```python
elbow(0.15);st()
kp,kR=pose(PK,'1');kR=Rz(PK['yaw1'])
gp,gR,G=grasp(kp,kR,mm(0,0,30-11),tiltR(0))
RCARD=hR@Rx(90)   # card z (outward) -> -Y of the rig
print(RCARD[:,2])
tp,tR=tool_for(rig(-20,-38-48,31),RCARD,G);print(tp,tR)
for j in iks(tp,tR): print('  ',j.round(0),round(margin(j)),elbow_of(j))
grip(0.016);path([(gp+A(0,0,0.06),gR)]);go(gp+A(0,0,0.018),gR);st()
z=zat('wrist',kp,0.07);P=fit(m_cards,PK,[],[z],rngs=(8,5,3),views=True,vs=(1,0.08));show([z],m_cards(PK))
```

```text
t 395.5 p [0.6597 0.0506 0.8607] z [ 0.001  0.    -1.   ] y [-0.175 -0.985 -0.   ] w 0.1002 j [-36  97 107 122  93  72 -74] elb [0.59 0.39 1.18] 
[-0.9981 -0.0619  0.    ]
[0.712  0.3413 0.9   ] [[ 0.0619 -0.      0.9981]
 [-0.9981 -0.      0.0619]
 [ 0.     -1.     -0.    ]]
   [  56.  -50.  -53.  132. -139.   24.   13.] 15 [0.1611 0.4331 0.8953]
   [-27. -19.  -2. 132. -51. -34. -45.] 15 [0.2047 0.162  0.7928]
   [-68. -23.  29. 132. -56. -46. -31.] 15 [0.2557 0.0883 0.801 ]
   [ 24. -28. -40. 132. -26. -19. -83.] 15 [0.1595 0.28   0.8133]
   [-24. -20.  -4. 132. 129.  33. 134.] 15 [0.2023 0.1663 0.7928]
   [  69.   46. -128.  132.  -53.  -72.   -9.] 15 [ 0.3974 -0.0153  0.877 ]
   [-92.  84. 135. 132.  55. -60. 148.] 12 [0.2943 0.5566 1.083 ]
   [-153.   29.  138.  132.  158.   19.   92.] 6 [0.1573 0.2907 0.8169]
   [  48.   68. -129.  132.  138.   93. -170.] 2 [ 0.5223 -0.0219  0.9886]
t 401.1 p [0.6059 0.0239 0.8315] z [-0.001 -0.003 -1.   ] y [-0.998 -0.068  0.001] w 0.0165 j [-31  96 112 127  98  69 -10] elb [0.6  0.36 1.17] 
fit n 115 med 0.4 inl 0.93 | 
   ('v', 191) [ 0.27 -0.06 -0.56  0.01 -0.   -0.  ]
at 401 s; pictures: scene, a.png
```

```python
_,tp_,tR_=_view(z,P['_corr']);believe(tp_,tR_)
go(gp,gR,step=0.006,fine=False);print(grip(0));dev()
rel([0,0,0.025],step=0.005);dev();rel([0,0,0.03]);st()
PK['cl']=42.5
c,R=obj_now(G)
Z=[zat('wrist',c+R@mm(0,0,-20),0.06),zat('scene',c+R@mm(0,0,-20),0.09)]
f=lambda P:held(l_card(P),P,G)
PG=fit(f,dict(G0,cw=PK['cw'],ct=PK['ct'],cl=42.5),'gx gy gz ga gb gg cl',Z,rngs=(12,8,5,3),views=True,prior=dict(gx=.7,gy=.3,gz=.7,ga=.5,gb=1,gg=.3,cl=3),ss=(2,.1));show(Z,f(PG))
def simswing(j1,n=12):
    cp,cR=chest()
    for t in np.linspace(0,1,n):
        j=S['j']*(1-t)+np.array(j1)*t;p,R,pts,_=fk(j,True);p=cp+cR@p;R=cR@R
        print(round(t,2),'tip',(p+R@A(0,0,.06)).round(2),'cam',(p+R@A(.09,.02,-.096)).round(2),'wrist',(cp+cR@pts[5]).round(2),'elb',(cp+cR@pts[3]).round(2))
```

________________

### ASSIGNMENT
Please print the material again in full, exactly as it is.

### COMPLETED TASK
```python
elbow(0.15);st()
kp,kR=pose(PK,'1');kR=Rz(PK['yaw1'])
gp,gR,G=grasp(kp,kR,mm(0,0,30-11),tiltR(0))
RCARD=hR@Rx(90)   # card z (outward) -> -Y of the rig
print(RCARD[:,2])
tp,tR=tool_for(rig(-20,-38-48,31),RCARD,G);print(tp,tR)
for j in iks(tp,tR): print('  ',j.round(0),round(margin(j)),elbow_of(j))
grip(0.016);path([(gp+A(0,0,0.06),gR)]);go(gp+A(0,0,0.018),gR);st()
z=zat('wrist',kp,0.07);P=fit(m_cards,PK,[],[z],rngs=(8,5,3),views=True,vs=(1,0.08));show([z],m_cards(PK))
```

```text
t 395.5 p [0.6597 0.0506 0.8607] z [ 0.001  0.    -1.   ] y [-0.175 -0.985 -0.   ] w 0.1002 j [-36  97 107 122  93  72 -74] elb [0.59 0.39 1.18] 
[-0.9981 -0.0619  0.    ]
[0.712  0.3413 0.9   ] [[ 0.0619 -0.      0.9981]
 [-0.9981 -0.      0.0619]
 [ 0.     -1.     -0.    ]]
   [  56.  -50.  -53.  132. -139.   24.   13.] 15 [0.1611 0.4331 0.8953]
   [-27. -19.  -2. 132. -51. -34. -45.] 15 [0.2047 0.162  0.7928]
   [-68. -23.  29. 132. -56. -46. -31.] 15 [0.2557 0.0883 0.801 ]
   [ 24. -28. -40. 132. -26. -19. -83.] 15 [0.1595 0.28   0.8133]
   [-24. -20.  -4. 132. 129.  33. 134.] 15 [0.2023 0.1663 0.7928]
   [  69.   46. -128.  132.  -53.  -72.   -9.] 15 [ 0.3974 -0.0153  0.877 ]
   [-92.  84. 135. 132.  55. -60. 148.] 12 [0.2943 0.5566 1.083 ]
   [-153.   29.  138.  132.  158.   19.   92.] 6 [0.1573 0.2907 0.8169]
   [  48.   68. -129.  132.  138.   93. -170.] 2 [ 0.5223 -0.0219  0.9886]
t 401.1 p [0.6059 0.0239 0.8315] z [-0.001 -0.003 -1.   ] y [-0.998 -0.068  0.001] w 0.0165 j [-31  96 112 127  98  69 -10] elb [0.6  0.36 1.17] 
fit n 115 med 0.4 inl 0.93 | 
   ('v', 191) [ 0.27 -0.06 -0.56  0.01 -0.   -0.  ]
at 401 s; pictures: scene, a.png
```

```python
_,tp_,tR_=_view(z,P['_corr']);believe(tp_,tR_)
go(gp,gR,step=0.006,fine=False);print(grip(0));dev()
rel([0,0,0.025],step=0.005);dev();rel([0,0,0.03]);st()
PK['cl']=42.5
c,R=obj_now(G)
Z=[zat('wrist',c+R@mm(0,0,-20),0.06),zat('scene',c+R@mm(0,0,-20),0.09)]
f=lambda P:held(l_card(P),P,G)
PG=fit(f,dict(G0,cw=PK['cw'],ct=PK['ct'],cl=42.5),'gx gy gz ga gb gg cl',Z,rngs=(12,8,5,3),views=True,prior=dict(gx=.7,gy=.3,gz=.7,ga=.5,gb=1,gg=.3,cl=3),ss=(2,.1));show(Z,f(PG))
def simswing(j1,n=12):
    cp,cR=chest()
    for t in np.linspace(0,1,n):
        j=S['j']*(1-t)+np.array(j1)*t;p,R,pts,_=fk(j,True);p=cp+cR@p;R=cR@R
        print(round(t,2),'tip',(p+R@A(0,0,.06)).round(2),'cam',(p+R@A(.09,.02,-.096)).round(2),'wrist',(cp+cR@pts[5]).round(2),'elb',(cp+cR@pts[3]).round(2))
```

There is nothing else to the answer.